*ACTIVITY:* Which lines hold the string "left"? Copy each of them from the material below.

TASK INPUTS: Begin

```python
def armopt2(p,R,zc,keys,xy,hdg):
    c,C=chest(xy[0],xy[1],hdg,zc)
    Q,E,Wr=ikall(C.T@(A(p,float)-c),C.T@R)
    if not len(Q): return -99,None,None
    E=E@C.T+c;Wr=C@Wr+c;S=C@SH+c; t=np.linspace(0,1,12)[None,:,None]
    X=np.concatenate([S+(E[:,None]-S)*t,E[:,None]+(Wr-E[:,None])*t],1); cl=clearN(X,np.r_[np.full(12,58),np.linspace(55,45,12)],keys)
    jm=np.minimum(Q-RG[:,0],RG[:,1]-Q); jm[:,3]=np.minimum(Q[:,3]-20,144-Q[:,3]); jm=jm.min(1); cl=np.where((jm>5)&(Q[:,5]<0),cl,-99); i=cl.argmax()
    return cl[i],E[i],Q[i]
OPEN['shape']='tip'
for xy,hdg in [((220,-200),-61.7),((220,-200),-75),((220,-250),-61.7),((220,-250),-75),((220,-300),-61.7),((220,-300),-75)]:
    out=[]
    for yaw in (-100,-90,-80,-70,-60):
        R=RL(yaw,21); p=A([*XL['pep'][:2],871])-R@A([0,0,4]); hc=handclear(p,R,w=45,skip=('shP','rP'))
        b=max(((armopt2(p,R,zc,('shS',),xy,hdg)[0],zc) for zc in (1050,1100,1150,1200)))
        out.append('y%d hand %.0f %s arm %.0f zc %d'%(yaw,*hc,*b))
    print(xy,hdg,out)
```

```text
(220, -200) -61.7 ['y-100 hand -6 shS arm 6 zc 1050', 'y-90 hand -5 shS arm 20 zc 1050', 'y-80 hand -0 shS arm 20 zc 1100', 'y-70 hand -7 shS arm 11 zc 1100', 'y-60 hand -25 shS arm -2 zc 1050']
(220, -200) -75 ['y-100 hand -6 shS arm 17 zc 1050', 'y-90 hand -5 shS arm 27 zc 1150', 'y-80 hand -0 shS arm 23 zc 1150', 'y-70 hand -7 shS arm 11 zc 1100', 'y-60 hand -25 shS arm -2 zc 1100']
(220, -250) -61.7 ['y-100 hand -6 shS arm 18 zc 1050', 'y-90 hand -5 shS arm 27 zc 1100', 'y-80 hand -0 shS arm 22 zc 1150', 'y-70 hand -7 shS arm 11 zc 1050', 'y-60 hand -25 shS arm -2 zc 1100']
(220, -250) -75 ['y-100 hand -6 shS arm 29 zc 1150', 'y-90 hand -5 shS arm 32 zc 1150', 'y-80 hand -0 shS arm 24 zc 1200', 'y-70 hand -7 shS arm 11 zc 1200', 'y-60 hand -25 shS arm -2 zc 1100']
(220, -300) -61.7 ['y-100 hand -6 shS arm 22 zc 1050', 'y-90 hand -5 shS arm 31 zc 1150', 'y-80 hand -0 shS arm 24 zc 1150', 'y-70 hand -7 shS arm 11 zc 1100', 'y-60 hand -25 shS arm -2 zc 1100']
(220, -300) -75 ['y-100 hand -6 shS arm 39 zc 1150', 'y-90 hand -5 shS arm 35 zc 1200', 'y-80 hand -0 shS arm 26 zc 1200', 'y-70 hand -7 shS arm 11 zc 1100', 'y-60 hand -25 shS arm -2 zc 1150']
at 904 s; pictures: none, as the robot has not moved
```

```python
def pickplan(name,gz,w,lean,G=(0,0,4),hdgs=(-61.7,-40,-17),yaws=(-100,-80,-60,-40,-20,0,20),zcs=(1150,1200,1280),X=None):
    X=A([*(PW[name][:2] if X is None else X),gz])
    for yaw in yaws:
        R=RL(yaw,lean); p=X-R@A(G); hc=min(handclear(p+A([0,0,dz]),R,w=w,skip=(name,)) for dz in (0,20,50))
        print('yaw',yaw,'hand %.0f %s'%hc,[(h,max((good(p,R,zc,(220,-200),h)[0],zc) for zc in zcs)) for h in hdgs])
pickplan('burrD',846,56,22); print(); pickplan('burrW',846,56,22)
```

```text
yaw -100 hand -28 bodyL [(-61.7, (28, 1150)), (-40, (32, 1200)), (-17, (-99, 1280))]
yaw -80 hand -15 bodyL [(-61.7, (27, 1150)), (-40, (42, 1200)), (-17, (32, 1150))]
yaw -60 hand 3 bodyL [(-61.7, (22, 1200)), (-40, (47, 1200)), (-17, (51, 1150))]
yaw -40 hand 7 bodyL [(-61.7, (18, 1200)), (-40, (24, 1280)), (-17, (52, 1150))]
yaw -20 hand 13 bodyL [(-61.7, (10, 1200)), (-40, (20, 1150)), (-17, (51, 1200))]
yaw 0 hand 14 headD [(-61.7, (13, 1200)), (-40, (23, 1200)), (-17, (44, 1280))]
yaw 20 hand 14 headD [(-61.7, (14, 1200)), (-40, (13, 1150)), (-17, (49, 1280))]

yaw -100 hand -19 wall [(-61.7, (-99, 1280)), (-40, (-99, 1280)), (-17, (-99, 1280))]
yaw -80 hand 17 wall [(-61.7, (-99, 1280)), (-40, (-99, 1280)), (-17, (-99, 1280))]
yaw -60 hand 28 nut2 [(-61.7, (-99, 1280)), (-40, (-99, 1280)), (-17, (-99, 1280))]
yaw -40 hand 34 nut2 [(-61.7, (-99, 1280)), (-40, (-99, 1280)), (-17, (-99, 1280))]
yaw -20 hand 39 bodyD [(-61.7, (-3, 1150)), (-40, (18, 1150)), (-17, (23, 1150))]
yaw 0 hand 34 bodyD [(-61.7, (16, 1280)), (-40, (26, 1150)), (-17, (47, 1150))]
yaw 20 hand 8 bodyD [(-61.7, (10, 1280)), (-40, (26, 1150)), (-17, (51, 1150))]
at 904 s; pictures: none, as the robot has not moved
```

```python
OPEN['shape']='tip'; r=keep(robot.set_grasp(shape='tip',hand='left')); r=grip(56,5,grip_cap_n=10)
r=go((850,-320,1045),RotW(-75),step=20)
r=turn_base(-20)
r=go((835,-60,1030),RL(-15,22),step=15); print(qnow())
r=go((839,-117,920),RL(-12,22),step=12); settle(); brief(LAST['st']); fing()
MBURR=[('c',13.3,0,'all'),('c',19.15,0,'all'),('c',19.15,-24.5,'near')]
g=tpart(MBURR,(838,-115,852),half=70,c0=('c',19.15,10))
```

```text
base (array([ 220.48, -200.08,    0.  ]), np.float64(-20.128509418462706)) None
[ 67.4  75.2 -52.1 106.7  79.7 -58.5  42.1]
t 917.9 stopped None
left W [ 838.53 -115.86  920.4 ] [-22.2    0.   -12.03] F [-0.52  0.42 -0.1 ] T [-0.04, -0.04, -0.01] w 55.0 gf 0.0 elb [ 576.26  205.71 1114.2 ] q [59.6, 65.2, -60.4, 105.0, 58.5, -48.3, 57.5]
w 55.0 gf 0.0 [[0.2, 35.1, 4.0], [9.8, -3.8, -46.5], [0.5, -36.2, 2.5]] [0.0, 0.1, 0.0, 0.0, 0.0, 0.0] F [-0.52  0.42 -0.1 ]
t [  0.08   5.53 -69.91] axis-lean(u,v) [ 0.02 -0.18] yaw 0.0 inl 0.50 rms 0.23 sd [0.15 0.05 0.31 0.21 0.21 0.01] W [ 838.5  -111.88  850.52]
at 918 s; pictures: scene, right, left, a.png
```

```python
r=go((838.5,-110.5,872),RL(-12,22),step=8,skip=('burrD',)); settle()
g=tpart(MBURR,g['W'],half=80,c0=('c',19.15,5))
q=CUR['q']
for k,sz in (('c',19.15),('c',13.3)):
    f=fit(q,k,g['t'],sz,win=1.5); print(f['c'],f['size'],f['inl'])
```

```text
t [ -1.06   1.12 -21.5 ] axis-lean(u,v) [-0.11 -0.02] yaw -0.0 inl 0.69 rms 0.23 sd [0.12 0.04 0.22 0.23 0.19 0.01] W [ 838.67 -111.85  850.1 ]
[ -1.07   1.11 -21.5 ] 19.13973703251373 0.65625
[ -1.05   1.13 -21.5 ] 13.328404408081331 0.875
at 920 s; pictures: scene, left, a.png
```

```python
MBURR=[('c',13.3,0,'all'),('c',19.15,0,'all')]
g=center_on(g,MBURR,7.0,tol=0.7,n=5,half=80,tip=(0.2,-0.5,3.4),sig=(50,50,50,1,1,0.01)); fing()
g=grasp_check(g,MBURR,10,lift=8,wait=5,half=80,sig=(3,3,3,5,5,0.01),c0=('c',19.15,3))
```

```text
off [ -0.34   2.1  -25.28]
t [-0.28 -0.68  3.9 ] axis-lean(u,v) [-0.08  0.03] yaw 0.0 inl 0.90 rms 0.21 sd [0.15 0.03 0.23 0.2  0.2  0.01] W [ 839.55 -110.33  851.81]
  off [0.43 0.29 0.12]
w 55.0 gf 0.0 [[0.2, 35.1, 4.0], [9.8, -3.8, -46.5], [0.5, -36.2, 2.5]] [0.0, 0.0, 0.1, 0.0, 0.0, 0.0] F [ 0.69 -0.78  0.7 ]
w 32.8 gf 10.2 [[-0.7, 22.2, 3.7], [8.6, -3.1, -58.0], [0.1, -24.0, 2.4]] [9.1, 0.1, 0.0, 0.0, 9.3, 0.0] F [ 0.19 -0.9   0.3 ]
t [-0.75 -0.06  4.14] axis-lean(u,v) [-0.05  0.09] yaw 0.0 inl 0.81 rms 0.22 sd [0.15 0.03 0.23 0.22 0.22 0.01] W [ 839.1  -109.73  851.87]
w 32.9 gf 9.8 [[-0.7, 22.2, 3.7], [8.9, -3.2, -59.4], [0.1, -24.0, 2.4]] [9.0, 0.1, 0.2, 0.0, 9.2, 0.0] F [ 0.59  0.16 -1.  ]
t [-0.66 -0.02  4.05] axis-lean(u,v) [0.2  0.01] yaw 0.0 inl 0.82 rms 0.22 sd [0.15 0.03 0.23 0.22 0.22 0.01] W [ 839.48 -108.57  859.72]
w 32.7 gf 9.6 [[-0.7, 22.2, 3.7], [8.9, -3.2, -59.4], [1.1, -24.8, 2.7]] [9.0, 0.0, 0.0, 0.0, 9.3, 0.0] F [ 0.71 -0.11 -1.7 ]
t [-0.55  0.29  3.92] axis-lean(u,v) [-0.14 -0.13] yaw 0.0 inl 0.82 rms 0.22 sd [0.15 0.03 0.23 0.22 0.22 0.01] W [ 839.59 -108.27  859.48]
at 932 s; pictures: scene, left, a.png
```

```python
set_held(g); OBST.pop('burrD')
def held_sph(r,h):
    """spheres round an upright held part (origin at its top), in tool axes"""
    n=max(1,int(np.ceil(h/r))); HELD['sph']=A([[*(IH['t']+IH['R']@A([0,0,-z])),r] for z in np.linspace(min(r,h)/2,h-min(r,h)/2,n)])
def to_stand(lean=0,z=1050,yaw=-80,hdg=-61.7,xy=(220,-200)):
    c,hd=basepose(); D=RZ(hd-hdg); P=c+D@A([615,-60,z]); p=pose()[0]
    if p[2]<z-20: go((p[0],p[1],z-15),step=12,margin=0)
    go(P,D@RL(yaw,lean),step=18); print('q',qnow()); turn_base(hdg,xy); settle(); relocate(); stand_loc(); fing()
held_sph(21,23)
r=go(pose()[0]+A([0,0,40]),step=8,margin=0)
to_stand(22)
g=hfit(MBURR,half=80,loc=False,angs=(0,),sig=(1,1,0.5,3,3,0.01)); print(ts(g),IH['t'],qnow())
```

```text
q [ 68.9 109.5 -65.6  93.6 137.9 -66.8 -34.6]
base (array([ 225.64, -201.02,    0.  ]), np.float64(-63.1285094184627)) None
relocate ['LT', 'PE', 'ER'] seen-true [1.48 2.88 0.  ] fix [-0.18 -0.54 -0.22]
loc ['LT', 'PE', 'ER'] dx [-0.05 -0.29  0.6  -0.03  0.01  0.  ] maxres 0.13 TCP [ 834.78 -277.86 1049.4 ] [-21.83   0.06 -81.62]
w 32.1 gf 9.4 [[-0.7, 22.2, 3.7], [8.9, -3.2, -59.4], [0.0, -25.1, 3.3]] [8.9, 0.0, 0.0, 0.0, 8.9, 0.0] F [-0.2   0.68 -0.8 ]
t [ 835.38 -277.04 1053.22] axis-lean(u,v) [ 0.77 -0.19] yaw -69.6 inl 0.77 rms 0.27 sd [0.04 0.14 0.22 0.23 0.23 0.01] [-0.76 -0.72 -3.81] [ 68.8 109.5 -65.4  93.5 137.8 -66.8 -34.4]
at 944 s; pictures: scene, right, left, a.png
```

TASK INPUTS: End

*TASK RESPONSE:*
OPEN['shape']='tip'; r=keep(robot.set_grasp(shape='tip',hand='left')); r=grip(56,5,grip_cap_n=10)
left W [ 838.53 -115.86  920.4 ] [-22.2    0.   -12.03] F [-0.52  0.42 -0.1 ] T [-0.04, -0.04, -0.01] w 55.0 gf 0.0 elb [ 576.26  205.71 1114.2 ] q [59.6, 65.2, -60.4, 105.0, 58.5, -48.3, 57.5]
at 918 s; pictures: scene, right, left, a.png
at 920 s; pictures: scene, left, a.png
at 932 s; pictures: scene, left, a.png
at 944 s; pictures: scene, right, left, a.png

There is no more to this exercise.